I try and make tier 1 play last a season in game, I make the other tiers last progressively long, tier 2 is 1 level per year in-game, tier 3 is 2-3 years per level and tier 4 is 5 years per level. I usually work something in for the shorter lived races to stay alive if they game gets into tier 4 play and its needed.
My group used the gritty realism rest rules so a short rest is 8 hours and a long rest is 7 days for health, abilities and spell slots recharge as normal. When someone levels they have to seek out training to gain new class abilities or ASI/Feats.
As with most things in life, there is a Top-Down approach (Narrative), and a Bottom-Up approach (Empirical).
For the Top-Down approach, start with your expectations for the group.
How long do you want the campaign to last?
How well can your players delay gratification?
What level range do you intend to play through?
Do you want growth to be linear or logarithmic?
etc...
Crunch those numbers and build a roadmap for yourself.

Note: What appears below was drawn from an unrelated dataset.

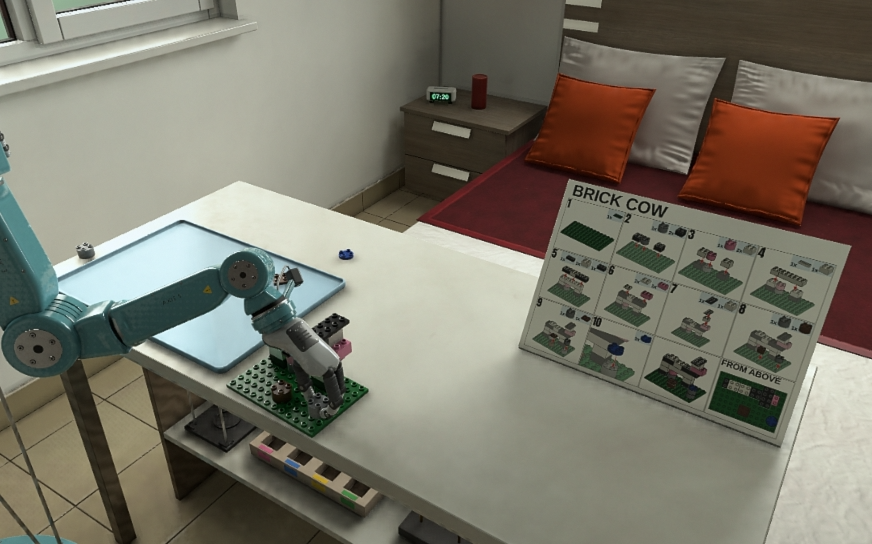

Plan you encounters accordingly.
For the Bottom-Up approach, start with World Building.
What are your world demographics?
Are your players inherently powerful, or do they need to train like everyone else?
Are you going to use traditional rest rules, or use a variant rule to increase the difficulty?
Will your NPCs behave rationally? (Call reinforcements, flee, use their environment, learn from past experience...)
etc...
For this, there isn't much pacing to do. Your characters exist within a world, and they'll choose their own risk/reward ratio.
Generally speaking, any story should have ebbs and flows, otherwise it will get boring.